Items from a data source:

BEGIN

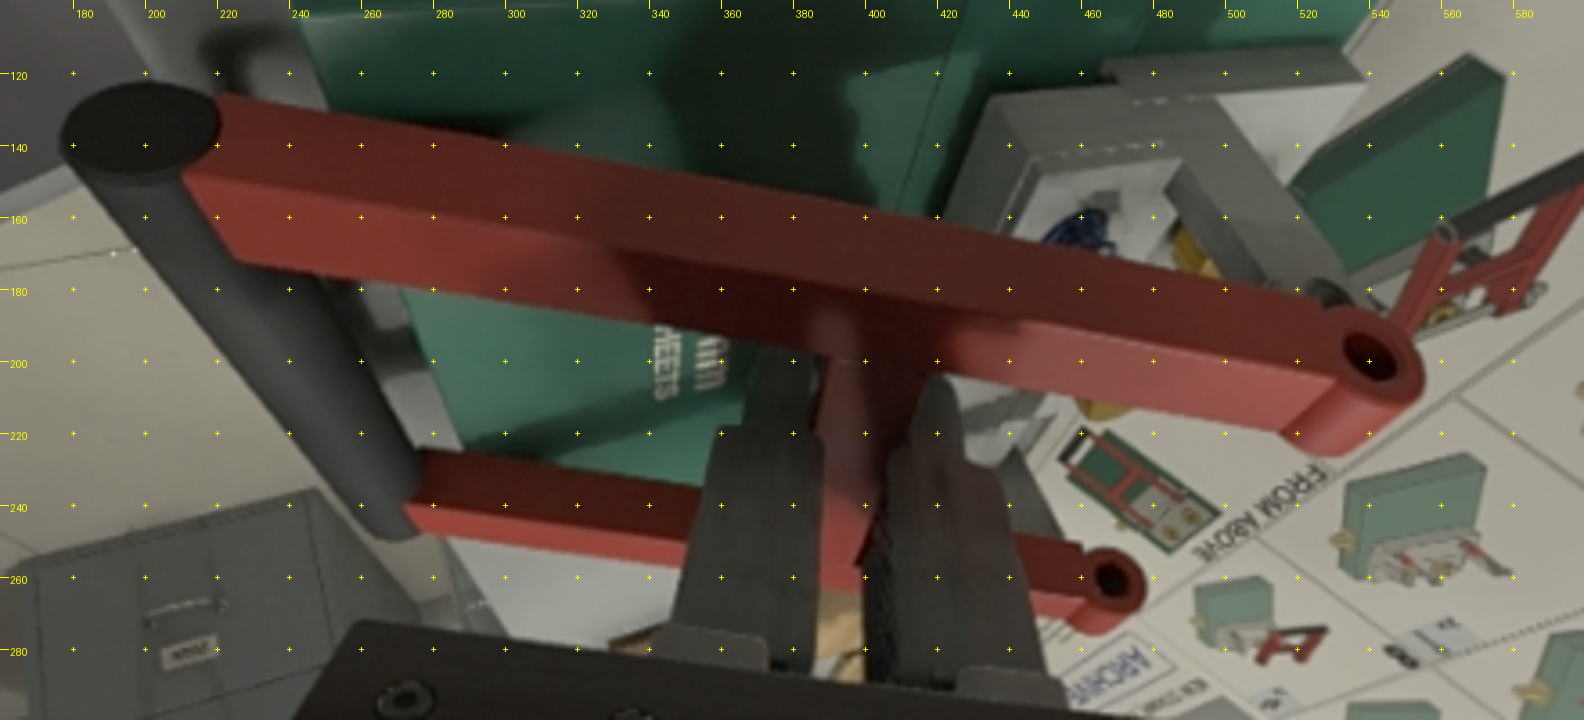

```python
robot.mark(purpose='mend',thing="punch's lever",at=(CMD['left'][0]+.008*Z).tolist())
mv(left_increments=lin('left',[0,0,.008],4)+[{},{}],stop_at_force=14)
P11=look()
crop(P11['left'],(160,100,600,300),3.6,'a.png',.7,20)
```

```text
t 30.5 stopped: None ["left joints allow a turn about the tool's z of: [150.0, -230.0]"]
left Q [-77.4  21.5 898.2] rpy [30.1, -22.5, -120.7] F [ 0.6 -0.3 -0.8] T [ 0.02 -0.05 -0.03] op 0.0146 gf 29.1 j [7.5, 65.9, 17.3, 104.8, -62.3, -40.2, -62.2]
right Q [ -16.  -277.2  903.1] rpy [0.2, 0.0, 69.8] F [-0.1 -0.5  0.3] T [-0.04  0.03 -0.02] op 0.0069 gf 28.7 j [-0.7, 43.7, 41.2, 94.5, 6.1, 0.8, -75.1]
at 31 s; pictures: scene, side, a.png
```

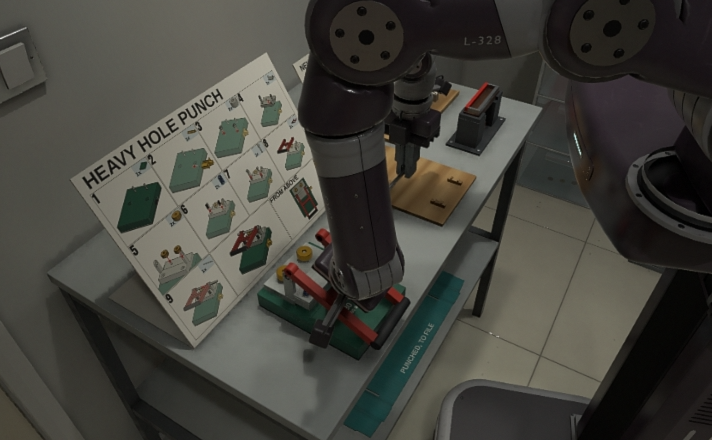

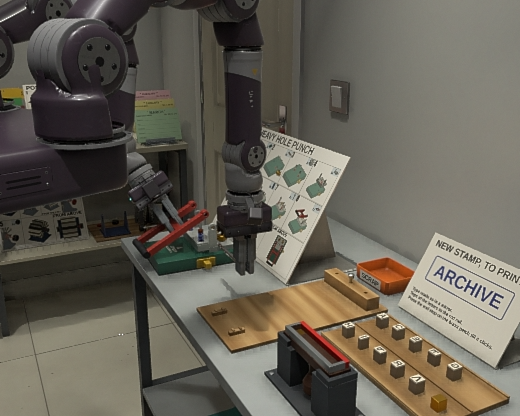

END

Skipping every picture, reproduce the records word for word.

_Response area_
```python
robot.mark(purpose='mend',thing="punch's lever",at=(CMD['left'][0]+.008*Z).tolist())
mv(left_increments=lin('left',[0,0,.008],4)+[{},{}],stop_at_force=14)
P11=look()
crop(P11['left'],(160,100,600,300),3.6,'a.png',.7,20)
```

```text
t 30.5 stopped: None ["left joints allow a turn about the tool's z of: [150.0, -230.0]"]
left Q [-77.4  21.5 898.2] rpy [30.1, -22.5, -120.7] F [ 0.6 -0.3 -0.8] T [ 0.02 -0.05 -0.03] op 0.0146 gf 29.1 j [7.5, 65.9, 17.3, 104.8, -62.3, -40.2, -62.2]
right Q [ -16.  -277.2  903.1] rpy [0.2, 0.0, 69.8] F [-0.1 -0.5  0.3] T [-0.04  0.03 -0.02] op 0.0069 gf 28.7 j [-0.7, 43.7, 41.2, 94.5, 6.1, 0.8, -75.1]
at 31 s; pictures: scene, side, a.png
```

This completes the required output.